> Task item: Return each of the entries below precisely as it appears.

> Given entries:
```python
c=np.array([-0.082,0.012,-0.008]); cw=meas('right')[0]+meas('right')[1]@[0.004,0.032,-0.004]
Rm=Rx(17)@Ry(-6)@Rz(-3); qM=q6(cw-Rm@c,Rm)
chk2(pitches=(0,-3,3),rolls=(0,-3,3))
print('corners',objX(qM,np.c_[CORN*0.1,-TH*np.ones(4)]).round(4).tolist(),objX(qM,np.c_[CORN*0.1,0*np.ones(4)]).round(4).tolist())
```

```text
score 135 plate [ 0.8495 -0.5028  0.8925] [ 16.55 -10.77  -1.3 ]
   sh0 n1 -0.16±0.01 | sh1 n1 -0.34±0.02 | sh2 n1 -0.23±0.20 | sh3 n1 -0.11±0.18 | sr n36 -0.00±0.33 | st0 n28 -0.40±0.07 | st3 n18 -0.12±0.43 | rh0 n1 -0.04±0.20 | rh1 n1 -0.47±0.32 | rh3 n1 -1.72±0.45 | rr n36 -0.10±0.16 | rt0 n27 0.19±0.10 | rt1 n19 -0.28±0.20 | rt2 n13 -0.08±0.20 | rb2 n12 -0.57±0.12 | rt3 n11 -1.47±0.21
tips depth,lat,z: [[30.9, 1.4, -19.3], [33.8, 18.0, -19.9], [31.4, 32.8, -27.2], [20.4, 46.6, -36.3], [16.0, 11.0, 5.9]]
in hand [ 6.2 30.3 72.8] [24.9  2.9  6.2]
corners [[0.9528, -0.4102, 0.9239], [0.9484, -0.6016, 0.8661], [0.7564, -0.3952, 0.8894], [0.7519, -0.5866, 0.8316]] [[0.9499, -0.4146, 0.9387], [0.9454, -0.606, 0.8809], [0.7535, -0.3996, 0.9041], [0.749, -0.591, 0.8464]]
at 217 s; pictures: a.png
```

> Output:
```python
c=np.array([-0.082,0.012,-0.008]); cw=meas('right')[0]+meas('right')[1]@[0.004,0.032,-0.004]
Rm=Rx(17)@Ry(-6)@Rz(-3); qM=q6(cw-Rm@c,Rm)
chk2(pitches=(0,-3,3),rolls=(0,-3,3))
print('corners',objX(qM,np.c_[CORN*0.1,-TH*np.ones(4)]).round(4).tolist(),objX(qM,np.c_[CORN*0.1,0*np.ones(4)]).round(4).tolist())
```

```text
score 135 plate [ 0.8495 -0.5028  0.8925] [ 16.55 -10.77  -1.3 ]
   sh0 n1 -0.16±0.01 | sh1 n1 -0.34±0.02 | sh2 n1 -0.23±0.20 | sh3 n1 -0.11±0.18 | sr n36 -0.00±0.33 | st0 n28 -0.40±0.07 | st3 n18 -0.12±0.43 | rh0 n1 -0.04±0.20 | rh1 n1 -0.47±0.32 | rh3 n1 -1.72±0.45 | rr n36 -0.10±0.16 | rt0 n27 0.19±0.10 | rt1 n19 -0.28±0.20 | rt2 n13 -0.08±0.20 | rb2 n12 -0.57±0.12 | rt3 n11 -1.47±0.21
tips depth,lat,z: [[30.9, 1.4, -19.3], [33.8, 18.0, -19.9], [31.4, 32.8, -27.2], [20.4, 46.6, -36.3], [16.0, 11.0, 5.9]]
in hand [ 6.2 30.3 72.8] [24.9  2.9  6.2]
corners [[0.9528, -0.4102, 0.9239], [0.9484, -0.6016, 0.8661], [0.7564, -0.3952, 0.8894], [0.7519, -0.5866, 0.8316]] [[0.9499, -0.4146, 0.9387], [0.9454, -0.606, 0.8809], [0.7535, -0.3996, 0.9041], [0.749, -0.591, 0.8464]]
at 217 s; pictures: a.png
```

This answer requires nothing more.